The rising cost of living dominated campaigning with voters New Zealanders ending six years of Labour Party rule, the latter half of which was dominated by the country’s strict response to the coronavirus pandemic that successfully kept infections low but battered the economy.
With more than 98% of votes counted, the center-right National Party, led by former airline executive Christopher Luxon, had amassed around 40% of ballots, according to New Zealand’s Electoral Commission. A dejected Hipkins told supporters that Labour did not have enough votes to form a government.
“The result tonight is not one that any of us wanted,” he said, according to RNZ. “I gave it my all to turn the tide of history but alas, it was not enough.” Luxon said New Zealanders had “voted for change” and that his party would now get to work trying to form a coalition.“Tonight you have given us the mandate to take New Zealand forward,” he told supporters. Coalitions are the norm under New Zealand’s mixed-member proportional system, which was introduced in 1996.
The nationalist NZ First party and its leader Winston Peters could potentially become kingmaker in a coalition administration alongside the libertarian, right-wing Act Party.

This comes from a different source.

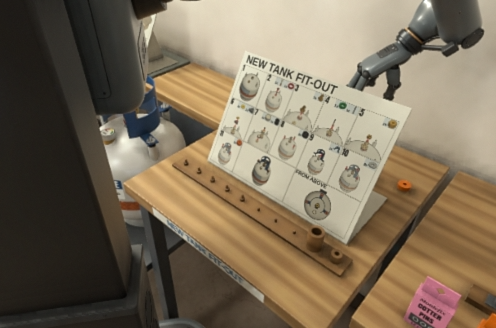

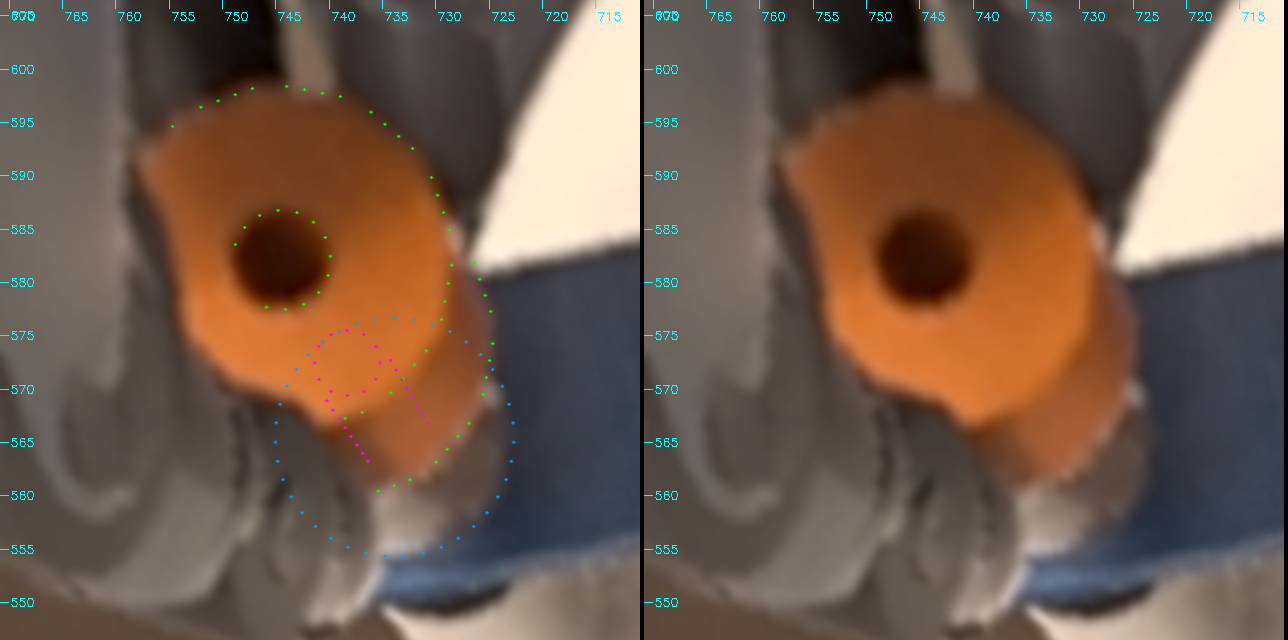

The only party to win a majority of votes and govern alone in the current political system was Labour in 2020, when Ardern won a landslide second term buoyed by her success at handling the country’s coronavirus outbreak. But Ardern announced her shock resignation in January, saying she no longer had enough fuel in the tank to contest an election, and passed the reins of her party on to Hipkins.
Excellently stated, I could not have done it better myself.